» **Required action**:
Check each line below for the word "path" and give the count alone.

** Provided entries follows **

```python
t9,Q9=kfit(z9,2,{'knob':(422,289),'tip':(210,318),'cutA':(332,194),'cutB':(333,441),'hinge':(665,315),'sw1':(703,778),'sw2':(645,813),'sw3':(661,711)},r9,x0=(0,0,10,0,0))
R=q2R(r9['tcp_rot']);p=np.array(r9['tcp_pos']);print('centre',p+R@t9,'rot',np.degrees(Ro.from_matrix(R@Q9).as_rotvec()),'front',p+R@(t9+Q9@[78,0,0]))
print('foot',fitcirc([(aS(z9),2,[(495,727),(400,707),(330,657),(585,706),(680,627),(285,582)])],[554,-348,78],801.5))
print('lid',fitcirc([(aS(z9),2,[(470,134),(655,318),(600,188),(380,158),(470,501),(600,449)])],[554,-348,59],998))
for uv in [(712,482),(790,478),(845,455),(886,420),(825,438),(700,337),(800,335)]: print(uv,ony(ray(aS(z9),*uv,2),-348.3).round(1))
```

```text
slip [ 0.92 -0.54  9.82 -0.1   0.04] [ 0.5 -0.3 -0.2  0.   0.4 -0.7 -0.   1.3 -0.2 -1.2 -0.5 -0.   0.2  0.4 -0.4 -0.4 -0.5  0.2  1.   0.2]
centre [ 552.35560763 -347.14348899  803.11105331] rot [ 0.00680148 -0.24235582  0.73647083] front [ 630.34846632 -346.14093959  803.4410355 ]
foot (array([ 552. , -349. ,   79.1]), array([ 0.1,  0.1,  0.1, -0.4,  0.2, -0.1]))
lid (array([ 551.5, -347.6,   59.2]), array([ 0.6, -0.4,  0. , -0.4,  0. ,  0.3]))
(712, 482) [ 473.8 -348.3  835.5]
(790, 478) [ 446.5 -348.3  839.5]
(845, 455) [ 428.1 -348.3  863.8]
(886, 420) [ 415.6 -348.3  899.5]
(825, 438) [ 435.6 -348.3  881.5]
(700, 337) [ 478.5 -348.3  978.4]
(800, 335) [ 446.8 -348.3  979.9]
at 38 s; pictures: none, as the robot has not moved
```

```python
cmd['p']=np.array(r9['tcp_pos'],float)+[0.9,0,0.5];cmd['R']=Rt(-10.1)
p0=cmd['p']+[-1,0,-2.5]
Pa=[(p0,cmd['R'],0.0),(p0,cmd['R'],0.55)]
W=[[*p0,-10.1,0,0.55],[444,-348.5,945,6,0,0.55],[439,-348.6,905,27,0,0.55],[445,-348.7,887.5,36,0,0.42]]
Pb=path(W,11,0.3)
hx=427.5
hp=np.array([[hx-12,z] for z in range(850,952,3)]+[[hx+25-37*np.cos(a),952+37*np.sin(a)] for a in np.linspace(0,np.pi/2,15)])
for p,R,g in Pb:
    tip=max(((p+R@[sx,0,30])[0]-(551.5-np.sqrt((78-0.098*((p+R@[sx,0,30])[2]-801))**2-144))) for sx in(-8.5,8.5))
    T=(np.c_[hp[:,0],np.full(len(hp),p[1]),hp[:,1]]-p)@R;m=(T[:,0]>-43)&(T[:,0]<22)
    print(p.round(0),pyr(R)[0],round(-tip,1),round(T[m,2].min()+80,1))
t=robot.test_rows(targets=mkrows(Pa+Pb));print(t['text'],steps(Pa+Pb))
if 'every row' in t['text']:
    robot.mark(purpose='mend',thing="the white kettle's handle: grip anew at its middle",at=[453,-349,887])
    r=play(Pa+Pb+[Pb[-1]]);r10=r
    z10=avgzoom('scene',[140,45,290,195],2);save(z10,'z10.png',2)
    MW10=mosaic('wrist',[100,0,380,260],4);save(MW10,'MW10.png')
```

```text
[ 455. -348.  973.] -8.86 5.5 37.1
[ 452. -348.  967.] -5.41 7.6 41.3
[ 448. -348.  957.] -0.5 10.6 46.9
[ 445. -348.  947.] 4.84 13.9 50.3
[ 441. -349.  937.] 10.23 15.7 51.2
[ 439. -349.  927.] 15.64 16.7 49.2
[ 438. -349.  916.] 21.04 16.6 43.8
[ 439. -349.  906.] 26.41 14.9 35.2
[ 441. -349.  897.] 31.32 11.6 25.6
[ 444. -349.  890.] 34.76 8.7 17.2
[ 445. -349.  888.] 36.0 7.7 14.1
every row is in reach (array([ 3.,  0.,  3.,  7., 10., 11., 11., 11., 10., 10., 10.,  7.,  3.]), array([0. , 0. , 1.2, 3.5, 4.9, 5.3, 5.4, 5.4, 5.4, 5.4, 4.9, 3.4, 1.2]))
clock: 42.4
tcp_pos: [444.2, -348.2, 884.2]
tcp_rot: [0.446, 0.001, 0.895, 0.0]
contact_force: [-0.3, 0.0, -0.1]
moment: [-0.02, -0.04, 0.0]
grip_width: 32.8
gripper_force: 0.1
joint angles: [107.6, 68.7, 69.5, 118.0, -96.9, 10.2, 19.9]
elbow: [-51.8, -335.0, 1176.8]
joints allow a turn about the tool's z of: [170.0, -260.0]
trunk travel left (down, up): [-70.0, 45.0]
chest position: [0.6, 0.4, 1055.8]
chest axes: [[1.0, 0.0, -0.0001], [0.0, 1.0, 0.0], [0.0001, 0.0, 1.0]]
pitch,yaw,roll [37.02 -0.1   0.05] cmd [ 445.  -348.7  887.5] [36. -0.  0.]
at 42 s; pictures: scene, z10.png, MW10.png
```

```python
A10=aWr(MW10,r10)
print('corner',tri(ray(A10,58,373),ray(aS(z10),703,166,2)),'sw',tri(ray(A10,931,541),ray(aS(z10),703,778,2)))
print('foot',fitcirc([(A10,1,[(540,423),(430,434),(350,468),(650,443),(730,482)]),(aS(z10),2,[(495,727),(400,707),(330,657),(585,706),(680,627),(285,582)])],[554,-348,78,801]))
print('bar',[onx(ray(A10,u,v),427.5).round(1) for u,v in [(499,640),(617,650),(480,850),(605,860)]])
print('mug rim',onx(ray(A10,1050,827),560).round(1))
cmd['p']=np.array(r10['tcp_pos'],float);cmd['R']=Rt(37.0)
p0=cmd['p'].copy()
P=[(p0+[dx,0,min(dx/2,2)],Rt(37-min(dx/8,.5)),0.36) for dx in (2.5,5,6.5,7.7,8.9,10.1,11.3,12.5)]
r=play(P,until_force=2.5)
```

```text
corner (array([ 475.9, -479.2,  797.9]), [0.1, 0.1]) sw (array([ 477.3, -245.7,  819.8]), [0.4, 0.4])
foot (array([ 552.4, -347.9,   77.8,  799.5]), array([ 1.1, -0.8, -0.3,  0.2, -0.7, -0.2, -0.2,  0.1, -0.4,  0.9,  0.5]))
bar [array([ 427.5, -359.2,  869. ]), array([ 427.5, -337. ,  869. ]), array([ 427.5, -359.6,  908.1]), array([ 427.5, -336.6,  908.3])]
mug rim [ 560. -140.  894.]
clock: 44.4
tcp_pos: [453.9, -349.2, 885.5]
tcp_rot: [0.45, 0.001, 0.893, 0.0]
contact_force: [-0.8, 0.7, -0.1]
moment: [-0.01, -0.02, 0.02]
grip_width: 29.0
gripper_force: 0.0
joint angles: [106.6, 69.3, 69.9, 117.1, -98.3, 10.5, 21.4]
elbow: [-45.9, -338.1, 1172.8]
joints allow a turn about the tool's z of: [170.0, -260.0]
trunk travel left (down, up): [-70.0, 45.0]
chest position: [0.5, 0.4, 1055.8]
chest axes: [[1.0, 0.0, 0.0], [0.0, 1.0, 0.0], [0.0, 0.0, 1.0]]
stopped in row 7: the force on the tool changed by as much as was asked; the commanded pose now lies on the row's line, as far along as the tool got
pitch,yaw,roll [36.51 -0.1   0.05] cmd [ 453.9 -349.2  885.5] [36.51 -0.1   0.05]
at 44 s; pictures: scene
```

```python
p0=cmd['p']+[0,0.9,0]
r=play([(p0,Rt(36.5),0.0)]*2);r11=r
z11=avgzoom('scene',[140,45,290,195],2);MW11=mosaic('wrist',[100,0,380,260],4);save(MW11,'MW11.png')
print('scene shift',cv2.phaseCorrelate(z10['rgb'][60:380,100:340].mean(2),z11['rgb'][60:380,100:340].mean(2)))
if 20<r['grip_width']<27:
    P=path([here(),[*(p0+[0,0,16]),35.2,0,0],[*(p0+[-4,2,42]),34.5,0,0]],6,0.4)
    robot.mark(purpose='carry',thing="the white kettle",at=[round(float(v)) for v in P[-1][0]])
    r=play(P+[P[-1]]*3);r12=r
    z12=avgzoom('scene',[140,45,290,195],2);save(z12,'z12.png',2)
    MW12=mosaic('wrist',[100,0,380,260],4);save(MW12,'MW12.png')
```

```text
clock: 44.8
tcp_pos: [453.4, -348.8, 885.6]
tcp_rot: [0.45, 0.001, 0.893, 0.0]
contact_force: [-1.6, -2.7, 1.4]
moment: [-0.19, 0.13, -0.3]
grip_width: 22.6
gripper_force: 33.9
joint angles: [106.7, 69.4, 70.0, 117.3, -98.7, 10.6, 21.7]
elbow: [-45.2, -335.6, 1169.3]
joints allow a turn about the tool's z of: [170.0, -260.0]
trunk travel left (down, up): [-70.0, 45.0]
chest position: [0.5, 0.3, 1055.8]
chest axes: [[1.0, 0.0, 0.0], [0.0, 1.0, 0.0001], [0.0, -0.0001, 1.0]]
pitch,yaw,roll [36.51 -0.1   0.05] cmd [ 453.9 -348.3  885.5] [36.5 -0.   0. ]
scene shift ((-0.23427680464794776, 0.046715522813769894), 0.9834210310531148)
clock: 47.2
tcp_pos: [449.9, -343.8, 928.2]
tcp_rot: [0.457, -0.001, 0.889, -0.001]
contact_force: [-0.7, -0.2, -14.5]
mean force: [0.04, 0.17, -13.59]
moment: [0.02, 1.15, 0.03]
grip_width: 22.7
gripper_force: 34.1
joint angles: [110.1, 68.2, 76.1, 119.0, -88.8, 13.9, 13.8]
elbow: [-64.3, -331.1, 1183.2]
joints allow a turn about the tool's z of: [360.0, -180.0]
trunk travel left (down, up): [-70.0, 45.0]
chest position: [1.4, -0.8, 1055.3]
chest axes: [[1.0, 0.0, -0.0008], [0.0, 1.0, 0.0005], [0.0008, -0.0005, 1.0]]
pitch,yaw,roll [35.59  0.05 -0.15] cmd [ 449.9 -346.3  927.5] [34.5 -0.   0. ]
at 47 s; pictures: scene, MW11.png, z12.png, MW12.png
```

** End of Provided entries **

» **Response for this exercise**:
2